Das hochauflösende ICON-D2 Modell und die Konvektionsberechnungen des WRF Modells zeigen, dass die Schichtung der Atmosphäre über der Pfalz komplett stabilisiert wird. Die für die Entstehung von Gewittern notwendigen Zutaten – namentlich Labilität, Feuchtigkeit in der mittleren Troposphäre und ein Hebungsantrieb – sind an beiden Tagen nicht vorhanden. Die prognostizierten Werte für das CAPE (Convective Available Potential Energy) liegen sowohl am Donnerstag als auch am Freitag flächendeckend bei 0 J/kg. Es existiert somit keinerlei aufsteigbare Energie für kräftige Konvektion.

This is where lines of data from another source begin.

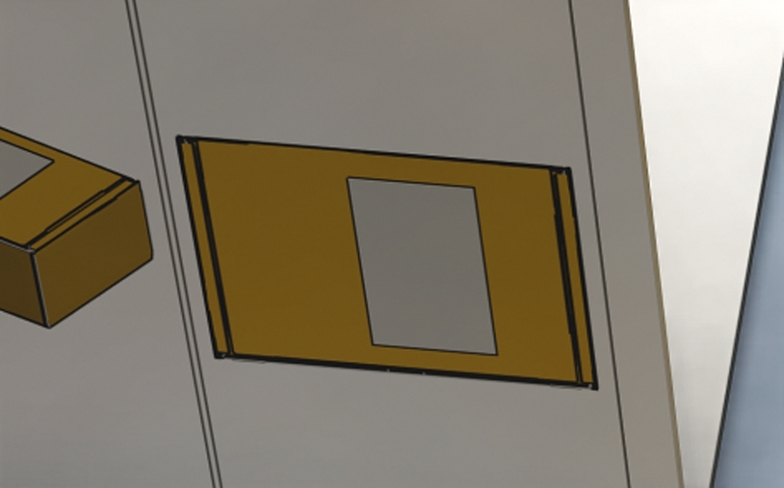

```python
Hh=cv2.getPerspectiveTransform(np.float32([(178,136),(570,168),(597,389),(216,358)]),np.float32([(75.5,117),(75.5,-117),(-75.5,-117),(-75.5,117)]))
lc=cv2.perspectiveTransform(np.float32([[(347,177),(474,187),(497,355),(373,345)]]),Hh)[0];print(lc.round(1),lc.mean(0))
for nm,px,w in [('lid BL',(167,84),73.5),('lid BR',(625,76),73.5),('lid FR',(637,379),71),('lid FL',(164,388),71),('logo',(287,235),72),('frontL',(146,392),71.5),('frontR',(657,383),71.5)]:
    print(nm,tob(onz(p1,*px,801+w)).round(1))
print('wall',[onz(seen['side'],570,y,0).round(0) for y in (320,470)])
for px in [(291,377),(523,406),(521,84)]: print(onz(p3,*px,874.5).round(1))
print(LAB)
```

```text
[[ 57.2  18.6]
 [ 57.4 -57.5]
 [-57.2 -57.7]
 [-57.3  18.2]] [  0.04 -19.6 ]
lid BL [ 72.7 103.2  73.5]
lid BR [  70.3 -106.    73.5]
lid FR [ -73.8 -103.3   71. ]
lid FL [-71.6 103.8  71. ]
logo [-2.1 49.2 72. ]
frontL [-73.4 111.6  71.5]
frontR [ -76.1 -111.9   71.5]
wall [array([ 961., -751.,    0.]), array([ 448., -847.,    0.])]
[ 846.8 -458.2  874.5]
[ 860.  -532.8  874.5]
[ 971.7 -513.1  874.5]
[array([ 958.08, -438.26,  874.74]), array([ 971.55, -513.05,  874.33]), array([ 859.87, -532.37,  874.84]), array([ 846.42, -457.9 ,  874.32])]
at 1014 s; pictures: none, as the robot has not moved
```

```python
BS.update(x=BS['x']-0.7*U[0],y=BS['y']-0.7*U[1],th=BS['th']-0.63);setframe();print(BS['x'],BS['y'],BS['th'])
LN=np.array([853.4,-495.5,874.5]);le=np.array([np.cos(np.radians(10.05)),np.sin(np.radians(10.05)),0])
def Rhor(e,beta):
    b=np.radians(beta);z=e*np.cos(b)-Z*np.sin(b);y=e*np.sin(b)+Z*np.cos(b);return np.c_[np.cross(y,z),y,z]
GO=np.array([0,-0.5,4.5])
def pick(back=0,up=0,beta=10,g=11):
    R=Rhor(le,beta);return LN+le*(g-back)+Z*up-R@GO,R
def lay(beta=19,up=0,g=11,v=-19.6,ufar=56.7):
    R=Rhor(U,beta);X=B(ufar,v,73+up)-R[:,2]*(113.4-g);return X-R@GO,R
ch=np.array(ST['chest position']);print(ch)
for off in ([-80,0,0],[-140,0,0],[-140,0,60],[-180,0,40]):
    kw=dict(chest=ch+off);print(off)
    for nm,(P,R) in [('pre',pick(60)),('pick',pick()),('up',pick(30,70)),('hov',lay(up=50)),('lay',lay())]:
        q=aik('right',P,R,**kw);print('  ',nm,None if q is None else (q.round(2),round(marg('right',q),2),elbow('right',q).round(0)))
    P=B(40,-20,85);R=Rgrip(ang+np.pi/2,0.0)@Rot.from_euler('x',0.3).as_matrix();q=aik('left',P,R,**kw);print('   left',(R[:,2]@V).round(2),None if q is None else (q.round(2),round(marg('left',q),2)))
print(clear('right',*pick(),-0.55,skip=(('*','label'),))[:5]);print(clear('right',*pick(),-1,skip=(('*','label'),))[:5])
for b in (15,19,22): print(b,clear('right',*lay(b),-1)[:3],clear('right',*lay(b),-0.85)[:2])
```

Gleichzeitig sorgt das Absinken innerhalb des Hochdruckkeils für eine ausgeprägte Sperrschicht in der mittleren Atmosphäre (Inversion), die jedwedes vertikale Wolkenwachstum im Keim erstickt. Die berechneten Lifted Indices (LI) bewegen sich im deutlich positiven Bereich von +3 bis +5, was eine hochgradig stabile Schichtung signalisiert. Auch die Taupunkte im bodennahen Bereich stützen diese Stabilität: Mit Werten von teilweise unter 10 °C am Freitag fehlt es der Atmosphäre schlichtweg an der nötigen Feuchtigkeitsmasse, um thermodynamische Prozesse in Gang zu setzen.

Zusammenfassend lässt sich festhalben: Die Gewitterwahrscheinlichkeit für die gesamte Pfalz liegt am 6.08.2026 und am 7.08.2026 bei exakt 0 %. Sämtliche betrachtete Modelle (vom grobmaschigen NAVGEM bis zum hochaufgelösten ICON-D2) simulieren für den Südwesten ein vollkommen ungestörtes und trockenes Hochsommerwetter. Erst zum darauffolgenden Wochenende deuten Langfristmodelle wie das ECMWF wieder einen Anstieg des Unwetterpotenzials an.